一阵冷风吹过,带来一丝极淡的消毒水混合着某种不知名香皂的味道。
广州。乘务员公寓。
晚上十点。
张建军洗完澡,坐在靠窗的旧书桌前。
拉开帆布包的拉链,掏出那个黑色的笔记本。准备记录今天这批服装的进货明细。
刚翻开硬皮封面。
一张折叠得方方正正的白纸掉了出来。
落在桌面上。
张建军的动作停住了。
他拿起那张纸,展开。
医院处方笺的背面。
字迹极度工整、清秀,钢笔书写。
“铝碳酸镁咀嚼片,每次两片,温水送服。”
下面,用极其专业的线条,画了一个简单的胃部轮廓图。在胃底和胃窦的位置,用笔尖重点加粗了阴影,旁边拉出一条指示线,写着:“粘膜损伤易发局域”。
纸条的最下方。
有一行比上面小了一号的字。
“注意身体。”
没有署名。
张建军的视线在那四个字上停留了很久。
什么时候放进去的?
昨天去病房看母亲,他在床前削苹果。帆布包就放在门外走廊的长椅上。放了五分钟。
那个时间段,正是医生早查房的间隙。
张建军的嘴角无意识地向上弯了一下。
这女人,连关心人都带着一股子解剖学上的精准和冷酷。
他把纸条重新折好,小心地夹回笔记本的最后几页。
然后,他翻到了笔记本中间的一页。
纸面上只有一行字。是在嘉奖大会那天写下的。
“李东海。嘉奖大会日,前往周德明办公室。
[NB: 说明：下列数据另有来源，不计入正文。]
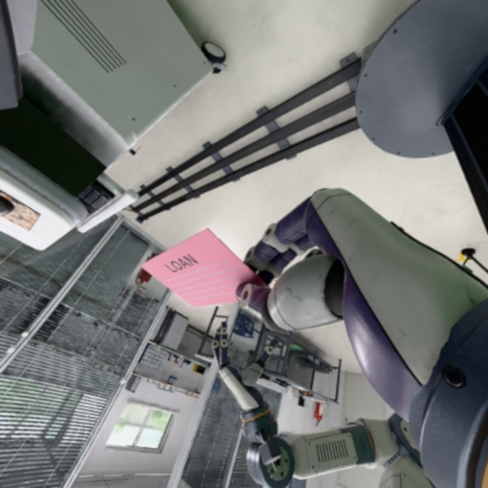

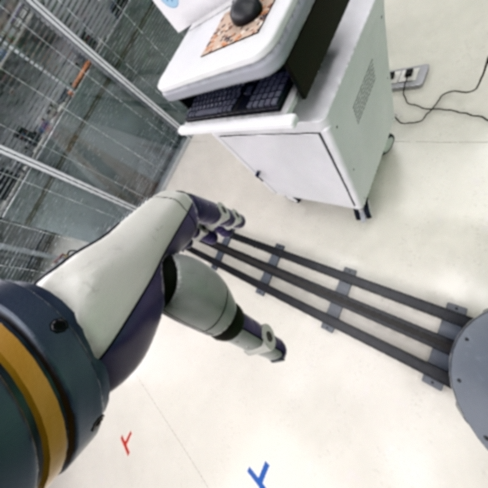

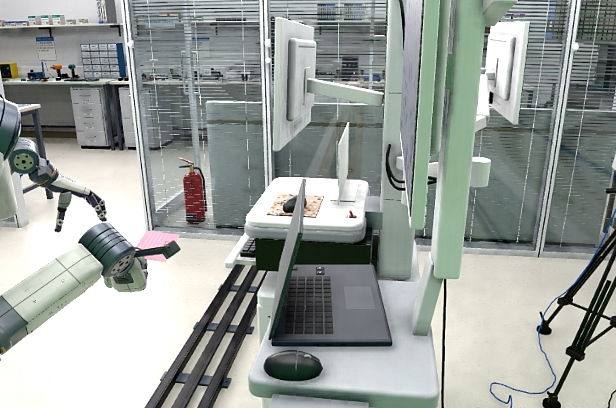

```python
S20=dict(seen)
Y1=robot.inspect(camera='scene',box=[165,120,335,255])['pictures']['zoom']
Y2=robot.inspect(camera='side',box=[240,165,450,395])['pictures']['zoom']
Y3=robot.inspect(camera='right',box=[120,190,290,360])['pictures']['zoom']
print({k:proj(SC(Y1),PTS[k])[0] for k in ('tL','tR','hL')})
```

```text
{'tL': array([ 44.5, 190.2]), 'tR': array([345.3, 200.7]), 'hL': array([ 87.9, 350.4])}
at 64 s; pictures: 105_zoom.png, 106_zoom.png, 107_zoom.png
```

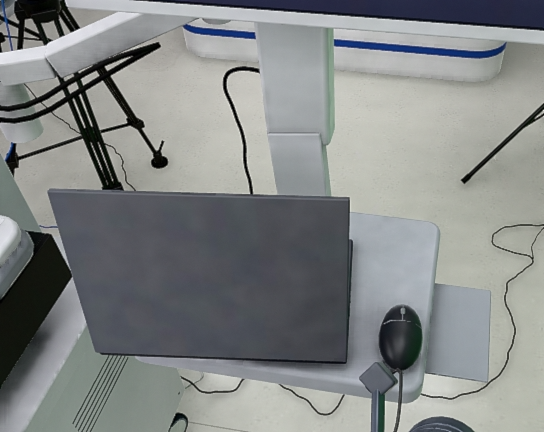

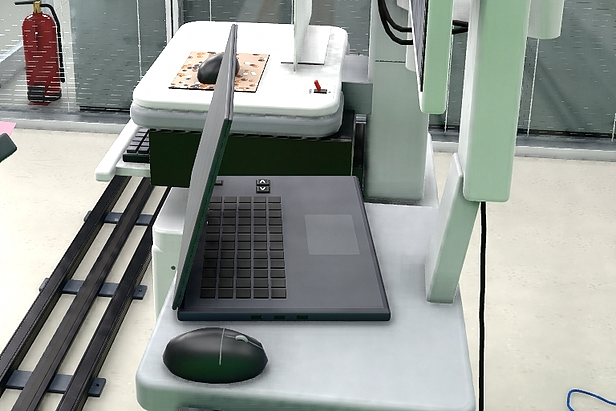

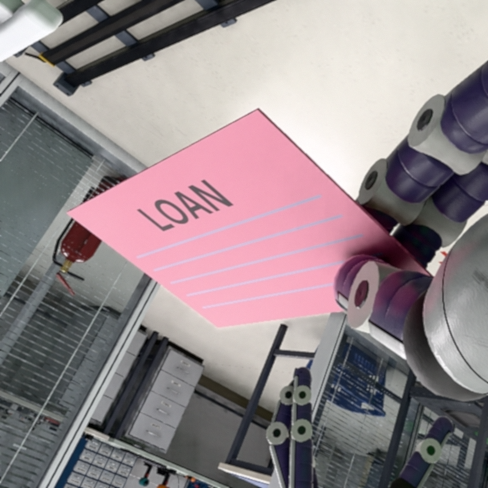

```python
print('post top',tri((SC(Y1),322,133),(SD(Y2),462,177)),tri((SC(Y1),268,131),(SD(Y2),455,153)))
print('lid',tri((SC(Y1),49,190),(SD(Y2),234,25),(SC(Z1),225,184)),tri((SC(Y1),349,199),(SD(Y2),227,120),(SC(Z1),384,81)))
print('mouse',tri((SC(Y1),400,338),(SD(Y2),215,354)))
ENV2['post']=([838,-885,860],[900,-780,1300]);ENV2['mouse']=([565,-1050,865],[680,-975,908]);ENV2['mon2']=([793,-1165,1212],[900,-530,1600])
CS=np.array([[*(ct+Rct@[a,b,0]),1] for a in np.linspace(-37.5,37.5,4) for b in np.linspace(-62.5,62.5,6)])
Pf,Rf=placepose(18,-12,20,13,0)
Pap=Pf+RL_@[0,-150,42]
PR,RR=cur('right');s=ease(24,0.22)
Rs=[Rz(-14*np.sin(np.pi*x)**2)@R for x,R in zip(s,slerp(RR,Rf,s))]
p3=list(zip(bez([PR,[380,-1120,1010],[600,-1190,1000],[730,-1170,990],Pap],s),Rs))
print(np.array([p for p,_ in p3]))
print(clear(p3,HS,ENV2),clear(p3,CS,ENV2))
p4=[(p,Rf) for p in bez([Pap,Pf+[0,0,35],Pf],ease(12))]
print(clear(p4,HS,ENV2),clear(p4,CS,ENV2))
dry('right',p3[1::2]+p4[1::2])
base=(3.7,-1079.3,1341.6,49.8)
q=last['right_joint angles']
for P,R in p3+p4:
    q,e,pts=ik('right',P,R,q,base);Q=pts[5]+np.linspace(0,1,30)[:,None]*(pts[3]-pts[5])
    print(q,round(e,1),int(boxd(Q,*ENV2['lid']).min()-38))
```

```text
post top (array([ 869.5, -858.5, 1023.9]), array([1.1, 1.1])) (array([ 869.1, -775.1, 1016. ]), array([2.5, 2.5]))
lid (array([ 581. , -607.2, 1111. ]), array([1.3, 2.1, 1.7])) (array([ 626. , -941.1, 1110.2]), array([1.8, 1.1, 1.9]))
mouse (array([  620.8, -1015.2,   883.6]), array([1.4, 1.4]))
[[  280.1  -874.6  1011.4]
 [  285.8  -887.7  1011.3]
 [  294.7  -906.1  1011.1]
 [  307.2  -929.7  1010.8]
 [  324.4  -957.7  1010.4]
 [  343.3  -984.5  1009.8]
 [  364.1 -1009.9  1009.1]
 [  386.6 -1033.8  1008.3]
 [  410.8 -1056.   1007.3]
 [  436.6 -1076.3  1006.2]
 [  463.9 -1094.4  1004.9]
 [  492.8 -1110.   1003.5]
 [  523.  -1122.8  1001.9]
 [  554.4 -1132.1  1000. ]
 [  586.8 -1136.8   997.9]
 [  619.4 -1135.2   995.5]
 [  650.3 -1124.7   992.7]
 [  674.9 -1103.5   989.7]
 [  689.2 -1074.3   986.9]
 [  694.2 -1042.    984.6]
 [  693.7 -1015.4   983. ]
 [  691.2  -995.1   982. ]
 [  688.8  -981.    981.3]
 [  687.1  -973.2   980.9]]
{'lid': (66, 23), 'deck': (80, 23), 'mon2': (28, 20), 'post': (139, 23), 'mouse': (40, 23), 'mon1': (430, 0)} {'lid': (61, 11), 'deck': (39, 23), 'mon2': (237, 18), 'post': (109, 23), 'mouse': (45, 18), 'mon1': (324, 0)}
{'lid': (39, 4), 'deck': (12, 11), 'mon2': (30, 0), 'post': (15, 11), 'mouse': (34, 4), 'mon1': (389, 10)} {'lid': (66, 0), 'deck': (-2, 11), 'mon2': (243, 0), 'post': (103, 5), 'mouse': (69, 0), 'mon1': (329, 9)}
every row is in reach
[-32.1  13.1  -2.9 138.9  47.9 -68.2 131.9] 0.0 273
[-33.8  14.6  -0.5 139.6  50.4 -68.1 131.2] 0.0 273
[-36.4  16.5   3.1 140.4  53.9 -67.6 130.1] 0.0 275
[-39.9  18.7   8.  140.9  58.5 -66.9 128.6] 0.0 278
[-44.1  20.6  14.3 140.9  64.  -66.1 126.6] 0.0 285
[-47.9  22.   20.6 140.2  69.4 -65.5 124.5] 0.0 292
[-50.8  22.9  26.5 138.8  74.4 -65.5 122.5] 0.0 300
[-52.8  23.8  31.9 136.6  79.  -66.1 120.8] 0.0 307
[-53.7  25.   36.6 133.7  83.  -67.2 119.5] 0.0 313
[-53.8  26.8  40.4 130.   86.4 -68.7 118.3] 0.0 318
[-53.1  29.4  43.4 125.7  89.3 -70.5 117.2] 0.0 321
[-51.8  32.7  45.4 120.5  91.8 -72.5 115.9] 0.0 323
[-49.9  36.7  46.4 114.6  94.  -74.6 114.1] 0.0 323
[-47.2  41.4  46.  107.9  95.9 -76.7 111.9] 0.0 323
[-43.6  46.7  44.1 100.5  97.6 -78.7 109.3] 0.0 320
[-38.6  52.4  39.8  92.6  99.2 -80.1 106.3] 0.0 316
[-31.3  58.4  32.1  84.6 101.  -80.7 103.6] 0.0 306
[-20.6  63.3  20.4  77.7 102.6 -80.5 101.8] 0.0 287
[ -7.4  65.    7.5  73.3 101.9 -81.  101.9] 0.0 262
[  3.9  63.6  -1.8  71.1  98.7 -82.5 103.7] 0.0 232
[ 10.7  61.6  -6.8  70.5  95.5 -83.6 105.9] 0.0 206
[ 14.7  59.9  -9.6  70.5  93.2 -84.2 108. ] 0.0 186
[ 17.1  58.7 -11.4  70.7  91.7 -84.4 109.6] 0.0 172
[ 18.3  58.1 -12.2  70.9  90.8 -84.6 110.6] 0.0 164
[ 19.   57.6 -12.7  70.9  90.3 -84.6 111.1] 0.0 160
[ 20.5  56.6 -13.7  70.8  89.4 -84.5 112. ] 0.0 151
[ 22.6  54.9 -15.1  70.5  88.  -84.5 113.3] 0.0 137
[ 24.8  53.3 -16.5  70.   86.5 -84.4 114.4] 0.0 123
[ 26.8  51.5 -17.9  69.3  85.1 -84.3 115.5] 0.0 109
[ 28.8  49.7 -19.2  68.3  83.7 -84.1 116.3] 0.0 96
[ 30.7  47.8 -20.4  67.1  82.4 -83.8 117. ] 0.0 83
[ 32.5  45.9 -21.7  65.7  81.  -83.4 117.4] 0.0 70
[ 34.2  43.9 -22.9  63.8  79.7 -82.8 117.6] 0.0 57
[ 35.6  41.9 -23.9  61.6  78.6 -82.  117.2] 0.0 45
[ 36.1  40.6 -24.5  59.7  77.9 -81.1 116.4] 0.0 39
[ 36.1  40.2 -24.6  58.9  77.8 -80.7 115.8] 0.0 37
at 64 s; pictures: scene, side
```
”
张建军拿起铅笔。
脑子里的沙盘轰然激活。
王建国白天的敲打在耳边回响:“机关里的贼,偷的是你的前途。”
李东海去周德明办公室干什么?
一个调度科的副科长,直接去找分管治安和刑侦的副处长。跨系统,跨部门。
他在下什么烂药?
张建军的铅笔笔尖落在纸面上。
在“李东海”和“周德明”之间,画了一条长长的虚线。
虚线旁边,打上了一个重重的问号。
这个问号的答案,不在k117的车厢里,不在广州的黑市里。在那个他即将踏入的、没有硝烟的二楼办公室里。